Models
Claim
class Claim(BaseModel):
id: str # Unique identifier
text: str # The claim text
source_document: str # Source path/URL
source_span: tuple[int, int] | None # Character positions
context: str | None # Surrounding text
claim_type: str # "explicit", "implicit", "inferred"
Evidence
class Evidence(BaseModel):
source: str # URL or file path
source_type: str # "web", "filesystem", "knowledge_base"
content: str # Relevant excerpt
relevance_score: float # 0.0 to 1.0
supports_claim: bool | None # True/False/None
credibility_score: float # 0.0 to 1.0
VerificationResult
class VerificationResult(BaseModel):
claim_id: str # Reference to claim
verdict: str # "SUPPORTS", "REFUTES", "NOT_ENOUGH_INFO"
confidence: float # 0.0 to 1.0
evidence: list[Evidence] # Evidence considered
explanation: str # Detailed reasoning
model_votes: dict[str, str] # {model: verdict}
@property
def is_verified(self) -> bool:
"""True if SUPPORTS/REFUTES with confidence >= 0.7"""
TruthfulnessReport
class TruthfulnessReport(BaseModel):
source_document: str
overall_grade: str | None # "A+", "A", "B+", etc.
overall_confidence: float
summary: str
claims: list[Claim]
verifications: list[VerificationResult]
unvalidated_claims: list[Claim]
statistics: TruthfulnessStatistics
def calculate_grade(self) -> str:
"""Compute letter grade from results"""
TruthfulnessStatistics
class TruthfulnessStatistics(BaseModel):
total_claims: int
supported: int
refuted: int
not_enough_info: int
unverifiable: int
@property
def verification_rate(self) -> float:
"""Fraction of claims verified"""
@property
def accuracy_score(self) -> float:
"""supported / (supported + refuted)"""
Usage
from truthfulness_evaluator.models import Claim, Evidence, VerificationResult
# Create claim
claim = Claim(
id="claim_001",
text="Python was created in 1991",
source_document="README.md"
)
# Create evidence
evidence = Evidence(
source="python.org",
source_type="web",
content="Python was created by Guido van Rossum...",
relevance_score=0.95,
supports_claim=True
)
# Create result
result = VerificationResult(
claim_id=claim.id,
verdict="SUPPORTS",
confidence=0.9,
evidence=[evidence],
explanation="Multiple sources confirm...",
model_votes={"gpt-4o": "SUPPORTS"}
)
Serialization
All models support JSON:
# To JSON
json_str = report.model_dump_json(indent=2)
# From JSON
report = TruthfulnessReport.model_validate_json(json_str)
API Reference
Claim
truthfulness_evaluator.models.Claim
Bases: BaseModel
A factual claim extracted from text.
Source code in src/truthfulness_evaluator/models/claim.py
Evidence
truthfulness_evaluator.models.Evidence
Bases: BaseModel
Evidence found for or against a claim.
Source code in src/truthfulness_evaluator/models/evidence.py
VerificationResult
truthfulness_evaluator.models.VerificationResult
Bases: BaseModel
Result of verifying a single claim (pure data container).

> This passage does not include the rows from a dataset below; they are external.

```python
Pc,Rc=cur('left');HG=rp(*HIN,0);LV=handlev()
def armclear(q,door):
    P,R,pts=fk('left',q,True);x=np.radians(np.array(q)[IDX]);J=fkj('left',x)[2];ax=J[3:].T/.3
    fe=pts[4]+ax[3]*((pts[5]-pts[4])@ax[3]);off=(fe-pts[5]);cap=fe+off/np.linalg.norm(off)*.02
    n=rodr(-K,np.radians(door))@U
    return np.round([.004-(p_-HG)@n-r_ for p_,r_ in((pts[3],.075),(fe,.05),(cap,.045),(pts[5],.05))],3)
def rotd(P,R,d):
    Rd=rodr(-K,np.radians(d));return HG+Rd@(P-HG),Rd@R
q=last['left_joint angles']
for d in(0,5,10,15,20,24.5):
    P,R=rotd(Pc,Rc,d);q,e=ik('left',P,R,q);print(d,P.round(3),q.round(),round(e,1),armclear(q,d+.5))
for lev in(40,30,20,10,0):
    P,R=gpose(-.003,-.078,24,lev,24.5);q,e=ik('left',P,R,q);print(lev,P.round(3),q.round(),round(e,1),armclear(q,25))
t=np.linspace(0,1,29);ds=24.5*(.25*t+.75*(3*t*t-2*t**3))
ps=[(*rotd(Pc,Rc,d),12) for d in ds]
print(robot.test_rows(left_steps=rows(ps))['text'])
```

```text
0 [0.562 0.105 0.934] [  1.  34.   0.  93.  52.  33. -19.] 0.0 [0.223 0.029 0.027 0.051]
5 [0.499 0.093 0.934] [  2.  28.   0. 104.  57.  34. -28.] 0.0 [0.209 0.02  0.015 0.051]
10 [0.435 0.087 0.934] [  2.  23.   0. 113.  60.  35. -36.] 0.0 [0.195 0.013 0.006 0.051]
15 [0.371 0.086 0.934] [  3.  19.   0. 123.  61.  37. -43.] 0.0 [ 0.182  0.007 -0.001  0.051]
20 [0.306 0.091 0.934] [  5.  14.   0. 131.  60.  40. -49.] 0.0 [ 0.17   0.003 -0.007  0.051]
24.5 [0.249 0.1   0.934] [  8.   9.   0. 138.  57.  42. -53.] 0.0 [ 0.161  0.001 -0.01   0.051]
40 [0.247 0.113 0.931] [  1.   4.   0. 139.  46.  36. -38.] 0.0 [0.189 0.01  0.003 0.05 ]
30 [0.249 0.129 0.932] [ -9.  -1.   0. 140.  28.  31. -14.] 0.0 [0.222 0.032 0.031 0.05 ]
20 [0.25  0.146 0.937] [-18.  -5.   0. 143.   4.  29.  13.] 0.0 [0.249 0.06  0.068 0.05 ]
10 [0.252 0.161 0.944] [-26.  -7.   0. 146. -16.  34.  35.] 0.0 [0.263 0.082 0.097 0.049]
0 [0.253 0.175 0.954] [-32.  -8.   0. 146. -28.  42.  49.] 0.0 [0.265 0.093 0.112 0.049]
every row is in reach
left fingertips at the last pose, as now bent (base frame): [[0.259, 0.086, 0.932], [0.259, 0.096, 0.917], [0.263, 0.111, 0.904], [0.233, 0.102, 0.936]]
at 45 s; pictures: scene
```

Source code in src/truthfulness_evaluator/models/verification.py
TruthfulnessReport
truthfulness_evaluator.models.TruthfulnessReport
Bases: BaseModel
Final evaluation report (pure data container).
Use build_report() from core.grading to construct reports with computed fields.
Source code in src/truthfulness_evaluator/models/report.py
TruthfulnessStatistics
truthfulness_evaluator.models.TruthfulnessStatistics
Bases: BaseModel
Statistics for a truthfulness evaluation (pure data container).
Use calculate_statistics() from core.grading to compute these values.